The I-10, Bukowski in Shotgun (Poem)
- Blue Beary Studios

- May 29, 2021
- 3 min read
I have this swirl of Ardbeg in my tummy.
Sliding down so easy,
the way southern drawl spills from the tongue,
warm and full of innuendo,
like a pair of tits.
There are some little things I want to get up to in the deep south.
Not a thing too soul stirring, my good Sir.
I can’t be pensive at a party of switchback smiles.
But please stop moaning about loneliness; you sound like Bukowski.
And we roadie on to some dude’s porch,
play some poker,
and I put a finger on my temple.
Look up at those clouds and see those mighty planes.
But where could I ever go on vacation that would make me forget all the lies told by lips on thighs.

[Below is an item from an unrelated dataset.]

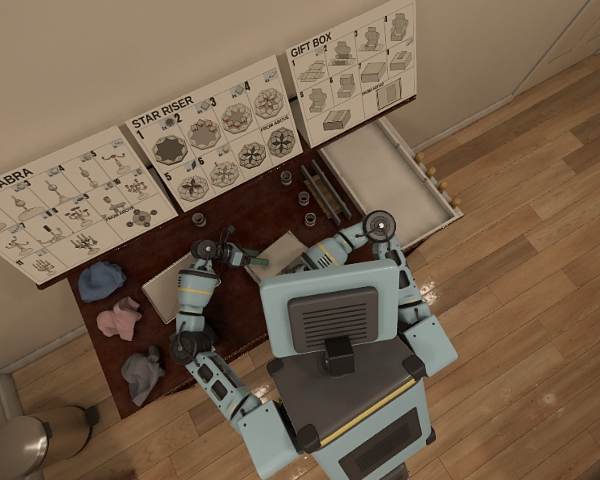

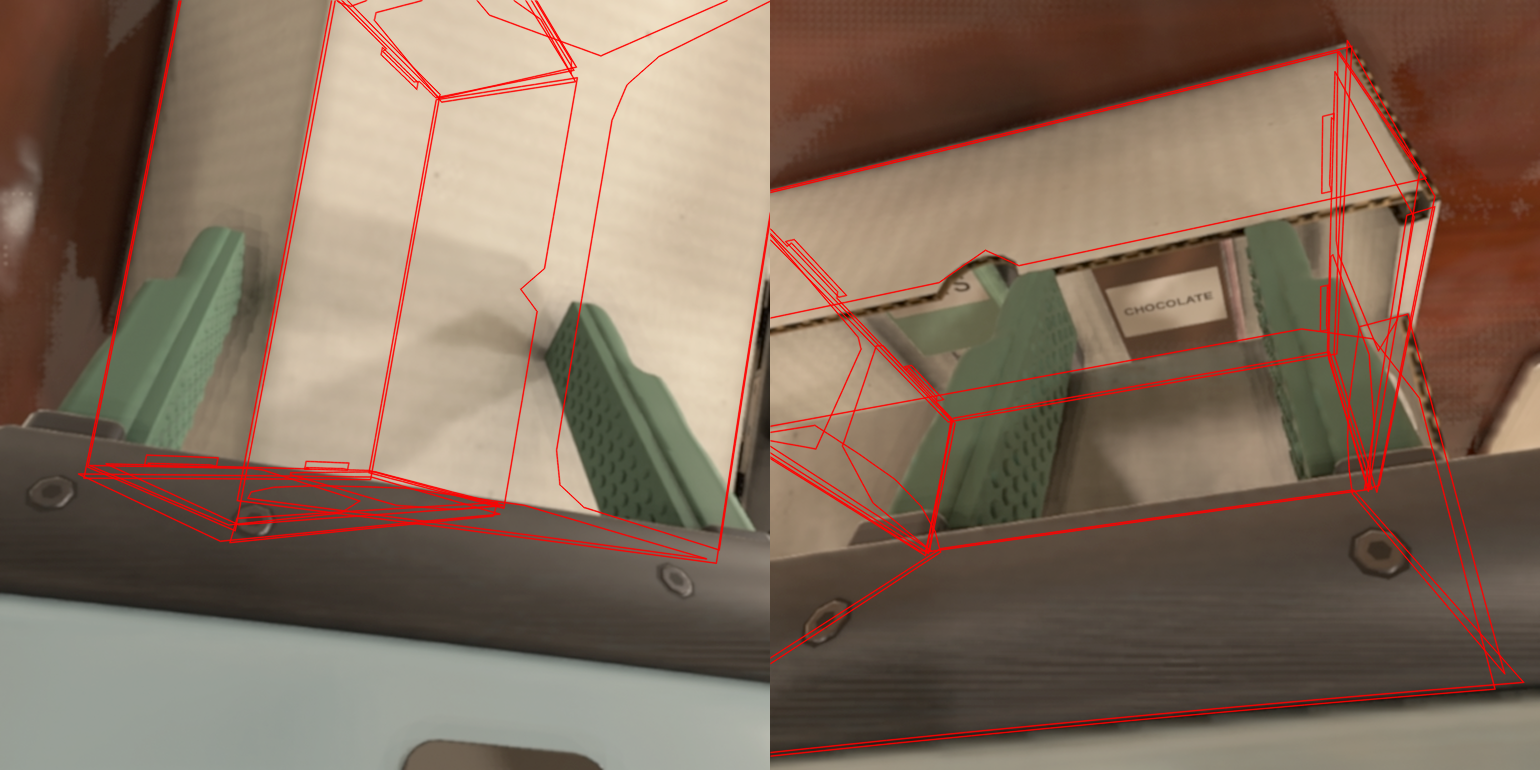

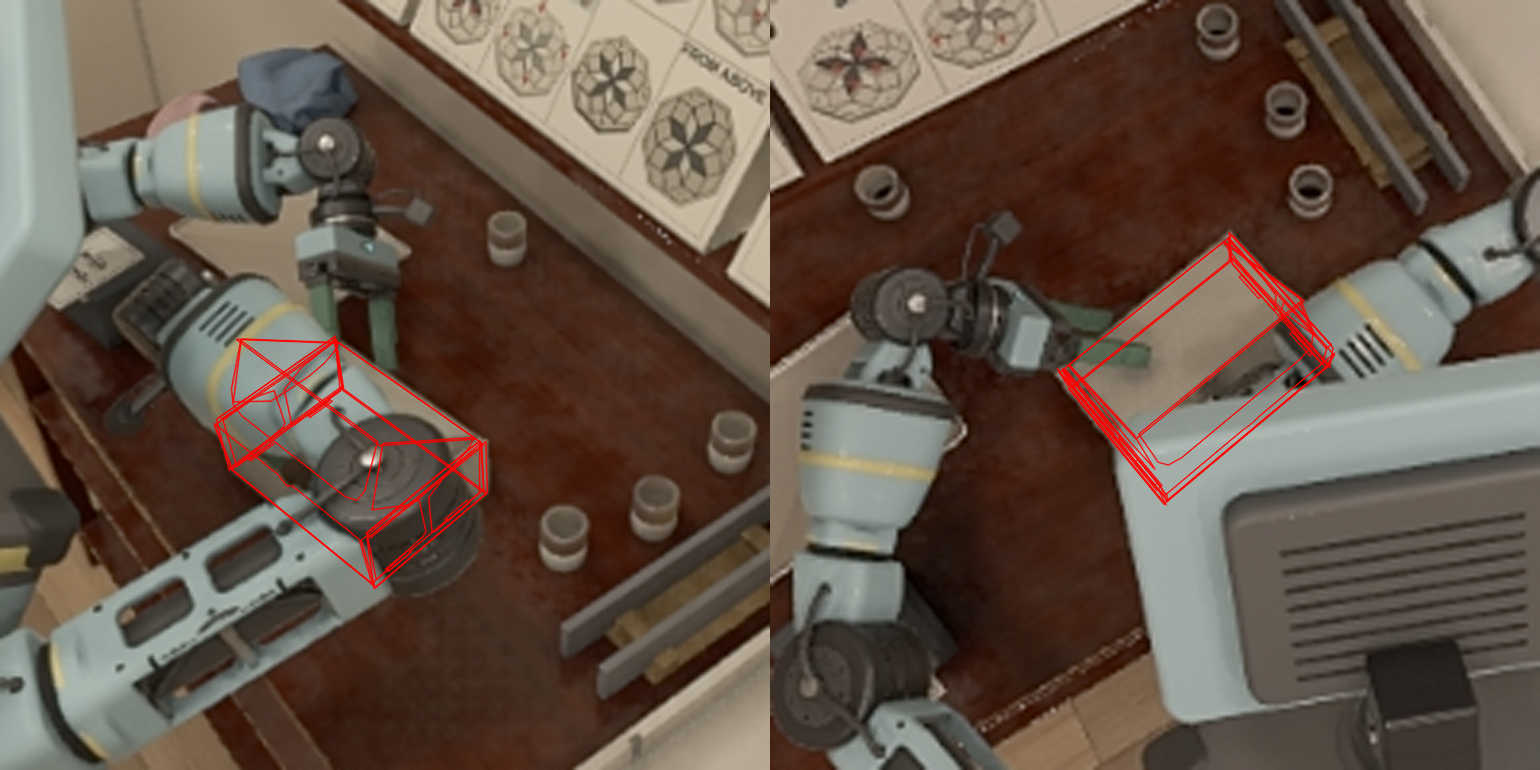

Trying to remember the directions: something about the third star to the right –but I got lost somewhere around the sun.
“Roll with the punches,” they say,
down the stairs and down the street,
but the years spin by like my records.
A song for a day,
a week,
a month,
a decade.
But the vinyl's all scratched now,
cause someone got careless with the stylus,
but most likely their hands.
I’m chewing glass and grinning.
I’m throwing up and pirouetting.
But hey man,
lose your pretty friend before we go get lost in the gutter.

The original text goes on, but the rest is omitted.